The more critical flaw is the book’s unclear definition of the gentleman. Its use of the term extends to—and emphasizes—“commercial gentlemen,” that is, bankers and merchants. Cutterham’s central claim is that the gentlemanly vision of society embraces free market exchange, championing the commercial virtues that support such a society. He effectively supports his claim that a Hamiltonian, commercial vision of society generated a great deal of the impetus for the Constitutional Convention and influenced its outcome, but there is an important distinction to be made between this vision and the gentlemanly ideal in the more traditionalist sense.

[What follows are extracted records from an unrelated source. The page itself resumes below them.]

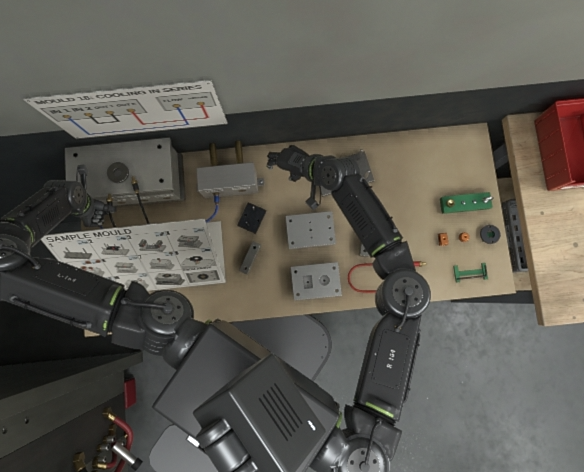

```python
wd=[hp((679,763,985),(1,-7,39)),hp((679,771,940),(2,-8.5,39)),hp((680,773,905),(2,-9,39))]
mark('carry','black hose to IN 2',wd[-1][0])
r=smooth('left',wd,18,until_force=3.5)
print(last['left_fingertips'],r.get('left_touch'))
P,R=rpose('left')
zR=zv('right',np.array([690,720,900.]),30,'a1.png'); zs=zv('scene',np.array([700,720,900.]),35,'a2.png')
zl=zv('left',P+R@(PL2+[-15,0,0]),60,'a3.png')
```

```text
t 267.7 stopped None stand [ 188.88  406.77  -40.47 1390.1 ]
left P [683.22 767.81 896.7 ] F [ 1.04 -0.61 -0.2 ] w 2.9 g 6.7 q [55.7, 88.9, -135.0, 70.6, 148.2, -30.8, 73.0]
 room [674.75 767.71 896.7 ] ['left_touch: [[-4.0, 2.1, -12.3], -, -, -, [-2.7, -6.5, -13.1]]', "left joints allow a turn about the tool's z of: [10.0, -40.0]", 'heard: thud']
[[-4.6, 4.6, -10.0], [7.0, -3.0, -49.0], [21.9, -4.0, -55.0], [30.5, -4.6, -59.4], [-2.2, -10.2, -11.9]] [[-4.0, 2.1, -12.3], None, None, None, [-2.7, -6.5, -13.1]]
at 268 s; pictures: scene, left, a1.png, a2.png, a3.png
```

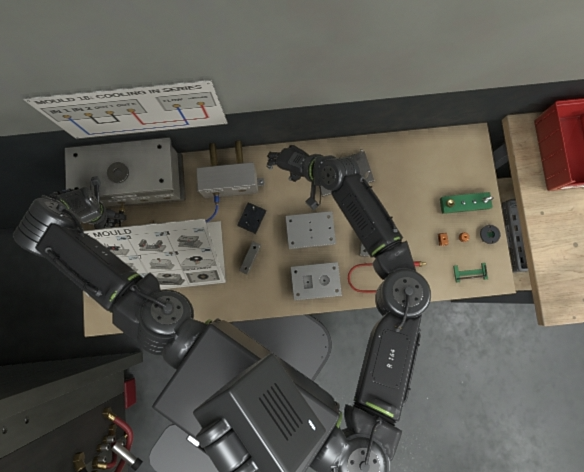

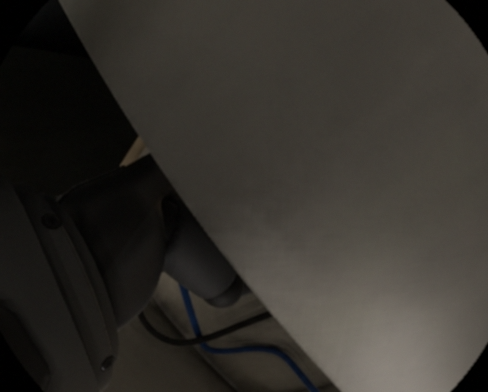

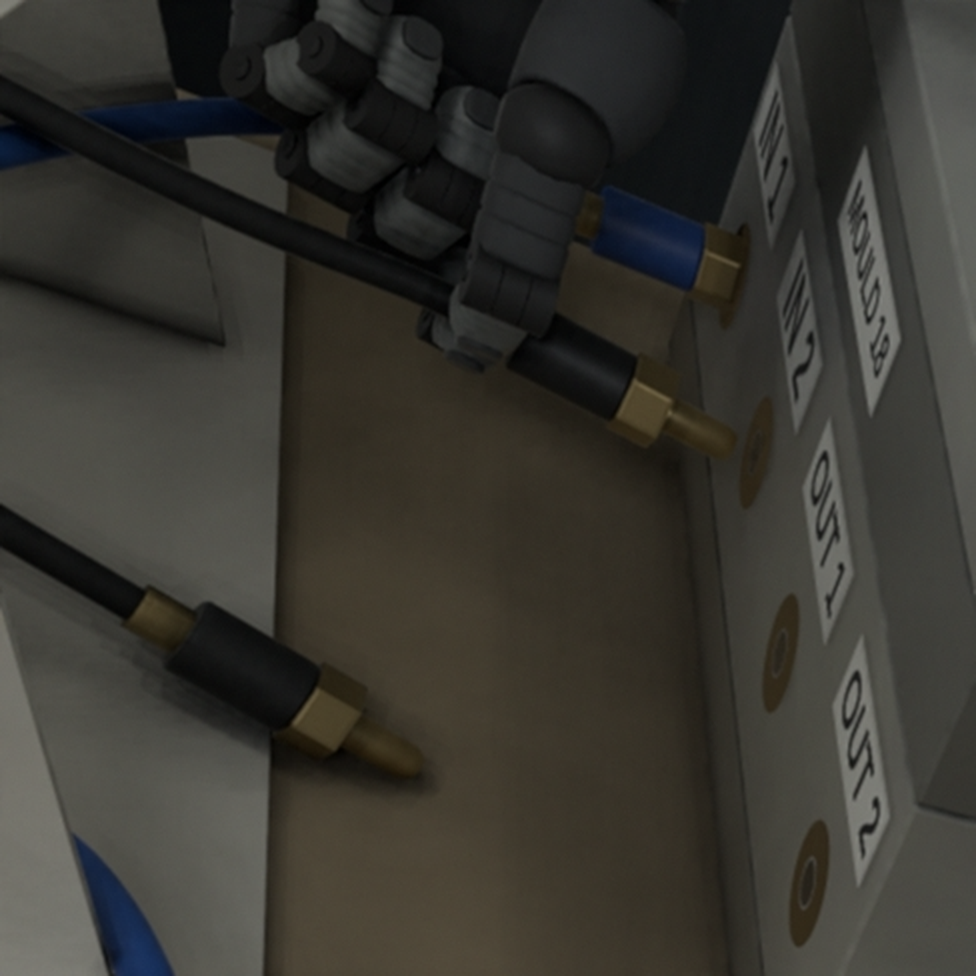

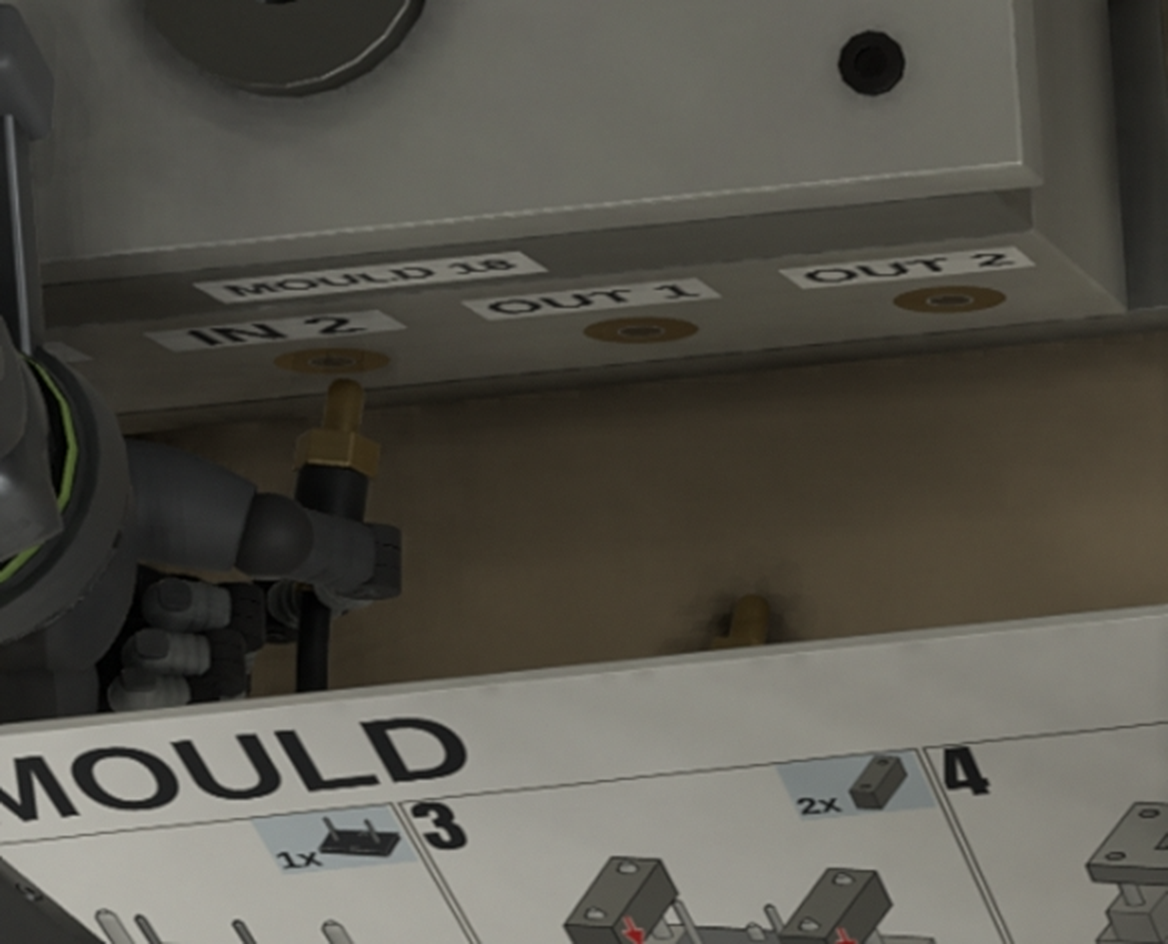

In Revolutionary Characters (2006), Gordon S. Wood identified the importance of the gentlemanly ethic in post-Revolutionary political culture, acknowledging the distinction of rank and hierarchy that it entailed.[1] Yet where Cutterham sees old wine in new skins, Wood saw a break from aristocracy toward a social order based not on birth but on merit and opportunity. Wood argued that the gentlemanly ethic, based on education, manners, and conduct was an “immensely radical belief with implications that few foresaw.”[2]

Alexis de Tocqueville had similarly observed the broadened use of the term “gentleman” in England, and especially the antebellum United States:

As ranks become closer and mixed with each other . . . the definition of “gentleman” was proportionately extended. Every century it was applied to people placed a bit lower on the social scale. Finally, it traveled to America with the English. There it is used to designate any citizen indiscriminately. Its history is the history of democracy itself.[3]

John Adams’s well-known definition of the gentleman is one of the clearest by an American Founder:

The people, in all nations, are naturally divided into two sorts, the gentlemen and the simplemen . . . the common people. By gentlemen are not meant the rich or the poor, the high-born or the low-born, the industrious or the idle; but all those who have received a liberal education, an ordinary degree of erudition in liberal arts and sciences, whether by birth they be descended from magistrates and officers of government, or from husbandmen, merchants, mechanics, or laborers; or whether they be rich or poor . . . Now it seems to be clear, that the gentlemen in every country are, and ever must be, few in number, in comparison of the simplemen.[4]

Adams’s definition, notice, is simultaneously egalitarian and elitist. It is based on intellectual refinement and a notion of liberal education quite at variance with the professionalized training that Noah Webster promoted. This new ideal of the gentleman centered on character and intellectual virtue, not wealth. The gentleman would exhibit honesty and commitment; he would be a member of a genuinely noble elite.

Cutterham’s book raises important questions: should we admire Hamilton’s defense of loyalists’ property rights? What are the merits of the case against unfettered democracy? Is there a distinction between natural aristocracy and oligarchy, and is the former a necessary safeguard against the latter? How closely does “gentleman’s justice” align with genuine justice?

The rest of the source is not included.